2026-04-01 コメント投稿する ▼
玉木代表、国家の「インテリジェンス大方針」を提言 - スパイ防止法議論は国内分断招かぬよう注視
国民民主党は、これらの内容によってインテリジェンス態勢整備の方向性と全体像を示したとして、政府提出法案との並行審議を求めています。 玉木代表は、インテリジェンス能力強化の一環として、いわゆる「スパイ防止機能」の強化も不可欠であるとの認識を示しました。
インテリジェンス戦略の必要性
玉木代表は2026年3月31日の記者会見で、「インテリジェンス活動に関する国家としての大きな方針、すなわち『大方針』を早期に策定すべきだ」と訴えました。これは、個別の組織改編にとどまらず、国家がインテリジェンス分野でどのような戦略を描き、どこへ向かうのかという、いわゆる「ビッグピクチャー」を示すことが重要であるとの認識を示したものです。

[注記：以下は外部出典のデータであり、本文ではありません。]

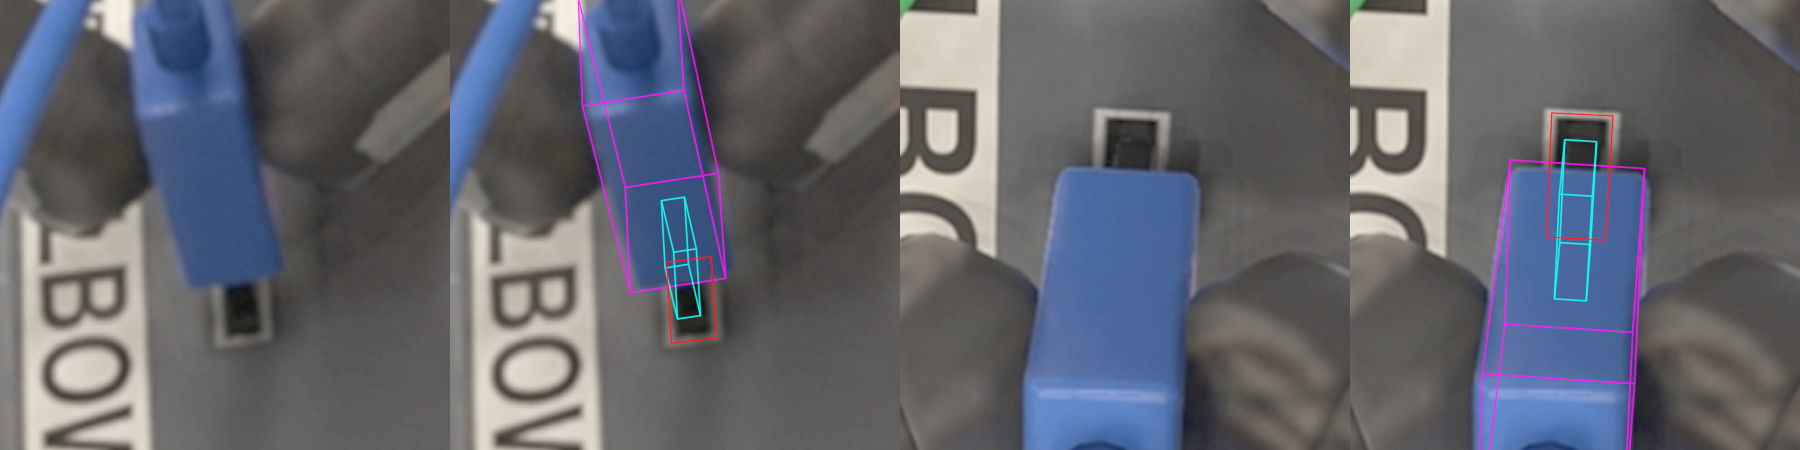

現在、国会ではインテリジェンス活動を統括する司令塔機能の強化を目指す「国家情報会議設置法案」が、高市早苗首相も質疑で対応する重要案件として議論されています。これに対し、国民民主党は昨年秋の臨時国会に続き、今国会でも独自の「インテリジェンス態勢推進法案」を提出しました。この法案には、外国からの不当な影響力行使を未然に防ぐこと、効果的な情報収集の手法を拡充すること、そしてインテリジェンス業務に携わる人々の安全を確保することなどが盛り込まれています。国民民主党は、これらの内容によってインテリジェンス態勢整備の方向性と全体像を示したとして、政府提出法案との並行審議を求めています。
「スパイ防止」議論の難しさ
玉木代表は、インテリジェンス能力強化の一環として、いわゆる「スパイ防止機能」の強化も不可欠であるとの認識を示しました。その上で、こうした活動の透明性を高めていくことが、国民の理解を得る上で極めて重要だと指摘しました。国民民主党が提案する法案では、外国政府の代理人が日本国内で行うロビー活動について、登録制を導入すべきだと主張しています。これは、活動の実態を把握し、不透明な影響力の行使を防ぐ狙いがあります。
国内分断への懸念
しかし、「スパイ防止法」という言葉が先行し、国民の間に不必要な不安や恐怖感を与えることに対して、玉木代表は強い懸念を表明しました。「一番大事なのは、不当な国内の分断を生まないようにすること」と強調し、近年の政治状況にみられる風潮に警鐘を鳴らしました。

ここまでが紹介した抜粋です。